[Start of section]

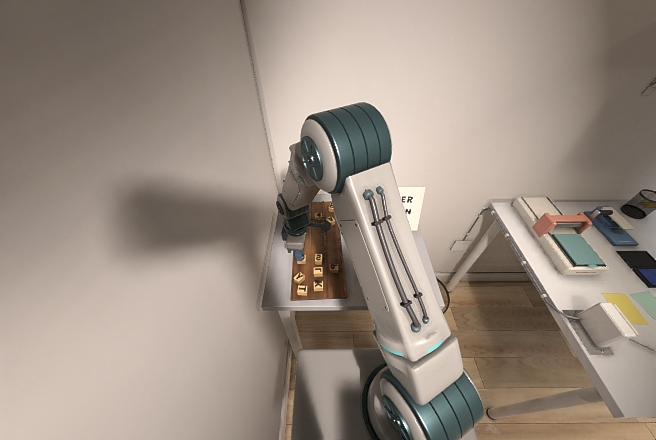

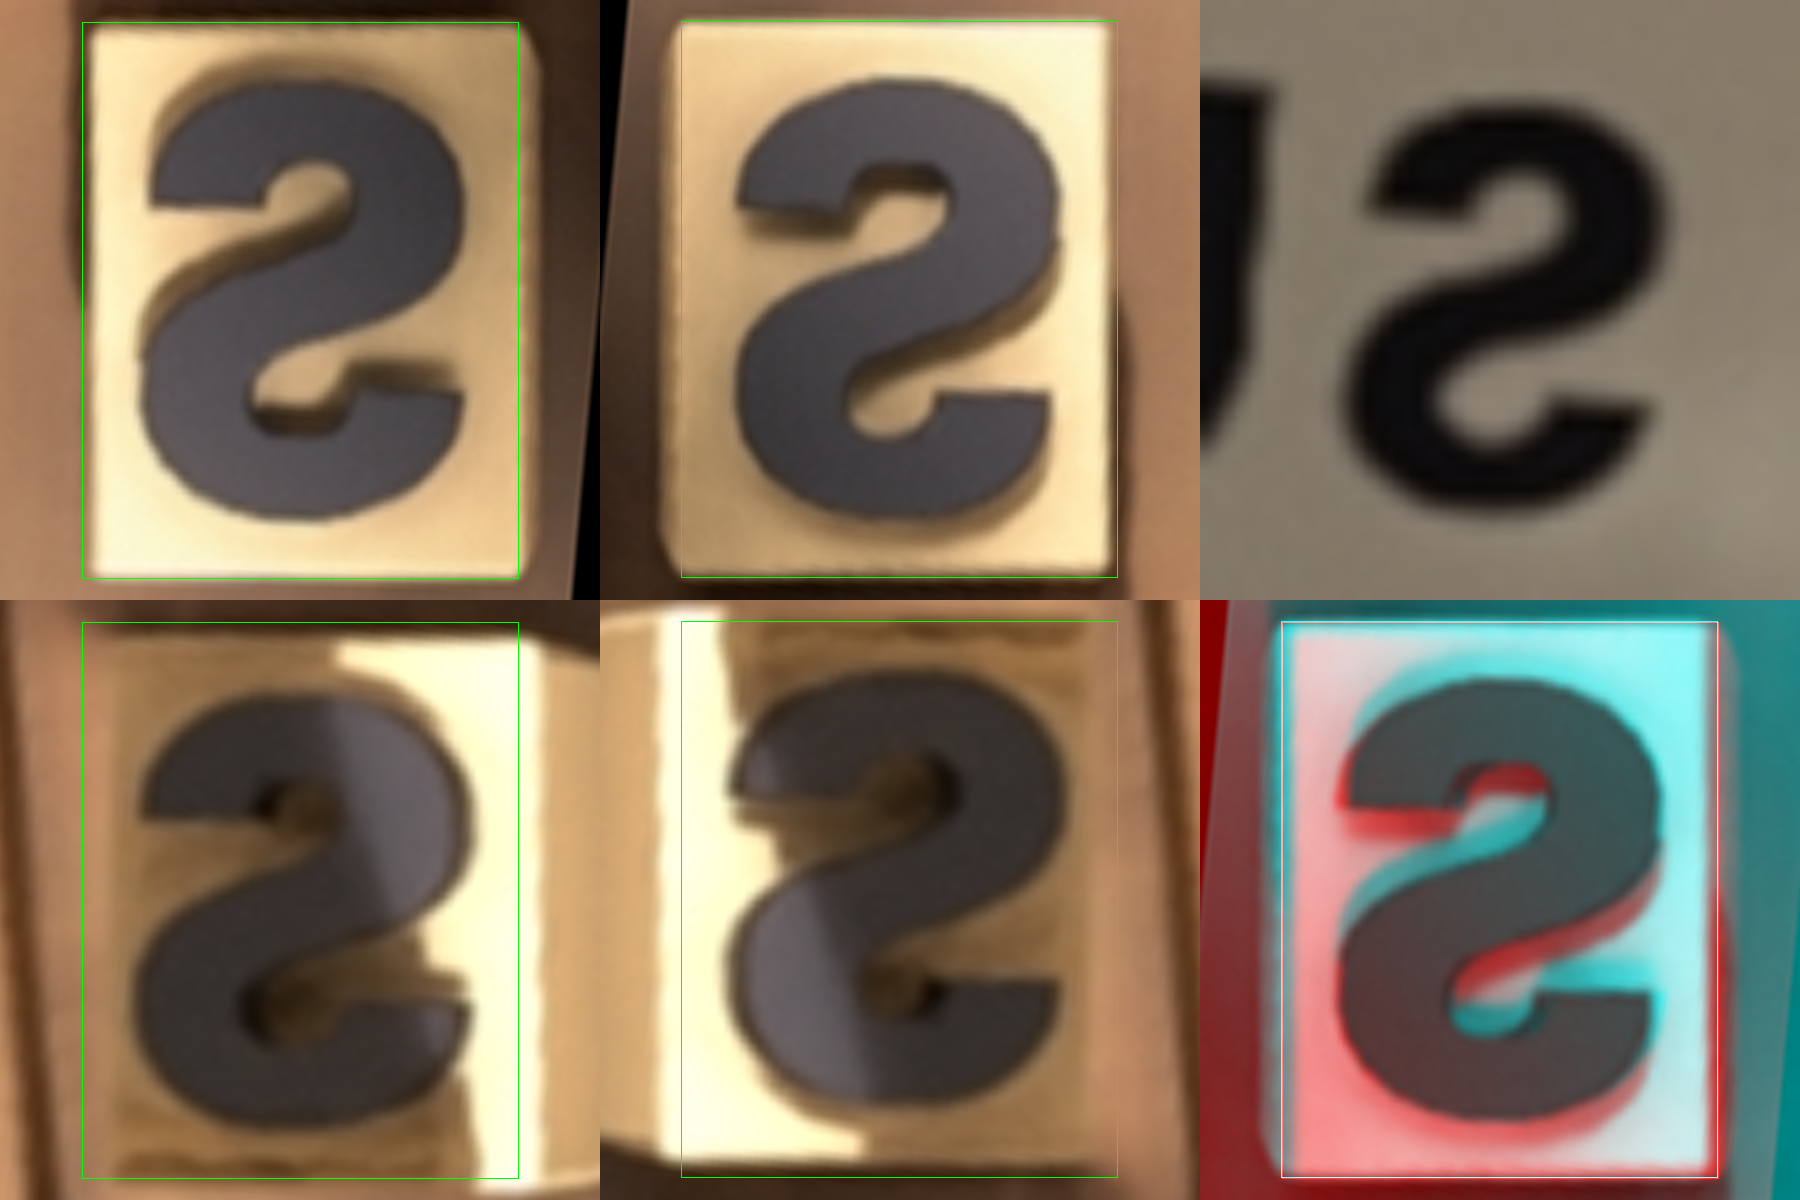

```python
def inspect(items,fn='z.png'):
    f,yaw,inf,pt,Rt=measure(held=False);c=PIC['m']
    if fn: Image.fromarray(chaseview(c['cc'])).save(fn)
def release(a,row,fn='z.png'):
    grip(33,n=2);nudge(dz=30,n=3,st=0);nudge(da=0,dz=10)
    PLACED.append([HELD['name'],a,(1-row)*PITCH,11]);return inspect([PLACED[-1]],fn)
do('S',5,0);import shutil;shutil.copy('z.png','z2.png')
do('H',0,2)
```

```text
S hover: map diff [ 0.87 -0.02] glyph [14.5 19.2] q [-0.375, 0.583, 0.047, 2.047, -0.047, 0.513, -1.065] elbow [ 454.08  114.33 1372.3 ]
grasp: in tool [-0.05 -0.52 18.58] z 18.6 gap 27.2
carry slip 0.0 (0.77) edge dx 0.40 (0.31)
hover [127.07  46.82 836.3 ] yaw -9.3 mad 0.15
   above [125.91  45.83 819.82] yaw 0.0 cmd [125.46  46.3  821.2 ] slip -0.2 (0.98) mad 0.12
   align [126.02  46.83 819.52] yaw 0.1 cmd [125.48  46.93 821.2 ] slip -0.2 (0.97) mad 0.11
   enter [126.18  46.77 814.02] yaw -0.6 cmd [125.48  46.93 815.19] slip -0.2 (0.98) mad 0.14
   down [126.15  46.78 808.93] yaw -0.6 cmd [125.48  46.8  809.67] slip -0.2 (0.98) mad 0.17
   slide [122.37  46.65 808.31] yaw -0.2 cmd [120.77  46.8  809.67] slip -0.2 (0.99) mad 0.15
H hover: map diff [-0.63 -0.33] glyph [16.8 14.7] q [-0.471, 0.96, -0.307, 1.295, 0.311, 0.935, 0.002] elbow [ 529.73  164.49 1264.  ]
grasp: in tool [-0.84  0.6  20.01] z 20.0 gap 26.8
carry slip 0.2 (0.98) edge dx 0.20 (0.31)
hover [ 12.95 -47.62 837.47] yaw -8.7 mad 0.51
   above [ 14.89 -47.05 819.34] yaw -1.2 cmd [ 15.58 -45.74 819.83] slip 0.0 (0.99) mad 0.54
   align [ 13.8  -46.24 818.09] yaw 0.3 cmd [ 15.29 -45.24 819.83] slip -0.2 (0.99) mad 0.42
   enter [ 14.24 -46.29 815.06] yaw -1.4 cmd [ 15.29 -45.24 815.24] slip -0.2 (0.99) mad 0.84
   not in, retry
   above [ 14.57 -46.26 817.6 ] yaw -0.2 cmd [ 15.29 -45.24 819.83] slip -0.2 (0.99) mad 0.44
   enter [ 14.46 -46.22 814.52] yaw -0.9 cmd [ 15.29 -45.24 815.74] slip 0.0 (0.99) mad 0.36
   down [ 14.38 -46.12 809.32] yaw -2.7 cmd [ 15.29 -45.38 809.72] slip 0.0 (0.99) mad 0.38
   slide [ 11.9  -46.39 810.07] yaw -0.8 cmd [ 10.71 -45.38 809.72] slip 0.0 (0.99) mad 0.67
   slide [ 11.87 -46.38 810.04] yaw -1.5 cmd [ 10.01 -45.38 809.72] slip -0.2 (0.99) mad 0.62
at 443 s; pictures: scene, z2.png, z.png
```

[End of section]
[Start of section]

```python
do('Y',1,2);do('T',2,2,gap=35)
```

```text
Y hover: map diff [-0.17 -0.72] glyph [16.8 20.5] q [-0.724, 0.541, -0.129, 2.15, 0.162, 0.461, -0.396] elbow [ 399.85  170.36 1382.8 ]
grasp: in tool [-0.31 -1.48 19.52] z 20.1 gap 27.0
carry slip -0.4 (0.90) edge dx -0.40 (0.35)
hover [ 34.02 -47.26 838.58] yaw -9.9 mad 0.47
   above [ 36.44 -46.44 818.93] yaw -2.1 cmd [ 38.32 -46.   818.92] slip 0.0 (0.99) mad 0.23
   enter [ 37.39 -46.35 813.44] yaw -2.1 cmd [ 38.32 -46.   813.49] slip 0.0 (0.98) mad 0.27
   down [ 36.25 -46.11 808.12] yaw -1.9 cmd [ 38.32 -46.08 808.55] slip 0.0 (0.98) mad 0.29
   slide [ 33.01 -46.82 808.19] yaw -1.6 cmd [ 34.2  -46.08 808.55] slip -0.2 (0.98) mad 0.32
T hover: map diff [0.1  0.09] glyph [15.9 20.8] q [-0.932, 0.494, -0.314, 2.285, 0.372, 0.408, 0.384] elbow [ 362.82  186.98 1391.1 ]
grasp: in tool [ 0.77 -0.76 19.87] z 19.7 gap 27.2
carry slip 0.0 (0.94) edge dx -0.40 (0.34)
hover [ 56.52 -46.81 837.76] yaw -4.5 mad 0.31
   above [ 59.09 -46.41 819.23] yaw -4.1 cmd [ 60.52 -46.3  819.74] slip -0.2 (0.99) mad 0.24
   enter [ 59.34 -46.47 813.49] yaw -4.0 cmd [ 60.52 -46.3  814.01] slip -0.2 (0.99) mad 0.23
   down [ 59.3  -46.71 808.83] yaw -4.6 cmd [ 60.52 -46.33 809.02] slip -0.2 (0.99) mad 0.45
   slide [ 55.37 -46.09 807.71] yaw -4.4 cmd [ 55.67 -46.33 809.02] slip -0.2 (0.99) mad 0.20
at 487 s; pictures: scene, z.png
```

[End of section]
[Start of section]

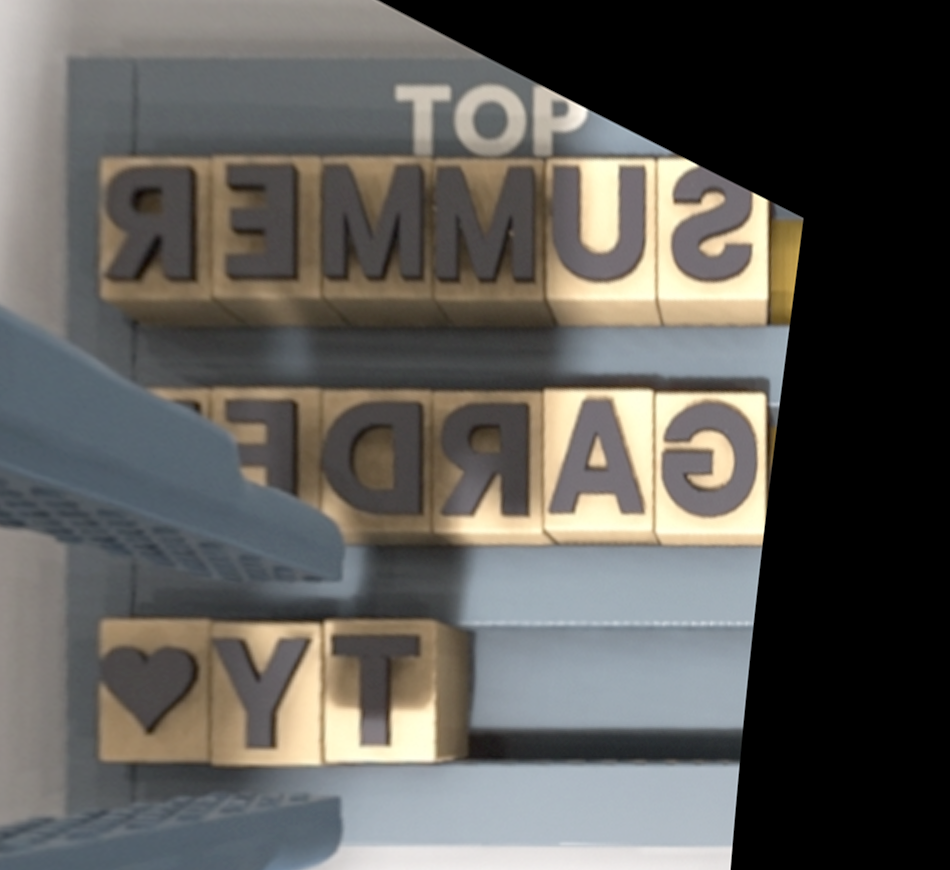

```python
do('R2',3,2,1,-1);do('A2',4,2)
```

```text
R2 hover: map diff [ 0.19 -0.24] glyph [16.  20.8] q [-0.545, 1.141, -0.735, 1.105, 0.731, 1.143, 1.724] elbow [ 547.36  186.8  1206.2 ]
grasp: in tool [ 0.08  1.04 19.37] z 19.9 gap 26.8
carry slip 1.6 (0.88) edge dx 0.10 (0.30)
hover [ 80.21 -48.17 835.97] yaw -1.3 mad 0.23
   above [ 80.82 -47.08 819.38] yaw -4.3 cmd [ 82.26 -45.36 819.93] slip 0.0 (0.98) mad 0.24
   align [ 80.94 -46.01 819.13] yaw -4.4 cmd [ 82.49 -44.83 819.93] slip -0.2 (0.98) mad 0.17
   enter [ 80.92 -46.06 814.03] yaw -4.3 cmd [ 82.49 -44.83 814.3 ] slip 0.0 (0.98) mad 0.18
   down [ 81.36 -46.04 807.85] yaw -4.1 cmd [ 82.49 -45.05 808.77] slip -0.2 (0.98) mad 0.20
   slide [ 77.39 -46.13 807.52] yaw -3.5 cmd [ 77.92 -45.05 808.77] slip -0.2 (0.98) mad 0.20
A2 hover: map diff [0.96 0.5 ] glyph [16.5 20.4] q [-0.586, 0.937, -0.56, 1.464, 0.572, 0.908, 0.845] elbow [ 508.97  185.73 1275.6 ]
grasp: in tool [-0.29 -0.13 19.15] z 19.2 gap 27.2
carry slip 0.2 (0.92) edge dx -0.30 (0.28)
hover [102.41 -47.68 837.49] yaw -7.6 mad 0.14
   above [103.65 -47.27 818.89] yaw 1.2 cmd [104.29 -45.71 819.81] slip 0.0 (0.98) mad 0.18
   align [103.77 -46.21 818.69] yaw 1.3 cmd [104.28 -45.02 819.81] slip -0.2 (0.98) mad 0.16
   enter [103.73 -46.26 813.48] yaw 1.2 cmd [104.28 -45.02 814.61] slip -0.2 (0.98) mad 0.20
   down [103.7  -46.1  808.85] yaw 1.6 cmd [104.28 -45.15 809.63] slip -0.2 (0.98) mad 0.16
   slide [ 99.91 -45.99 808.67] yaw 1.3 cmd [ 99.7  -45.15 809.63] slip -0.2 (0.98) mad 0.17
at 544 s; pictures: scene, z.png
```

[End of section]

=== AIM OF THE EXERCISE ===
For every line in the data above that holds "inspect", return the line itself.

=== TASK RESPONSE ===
def inspect(items,fn='z.png'):
    PLACED.append([HELD['name'],a,(1-row)*PITCH,11]);return inspect([PLACED[-1]],fn)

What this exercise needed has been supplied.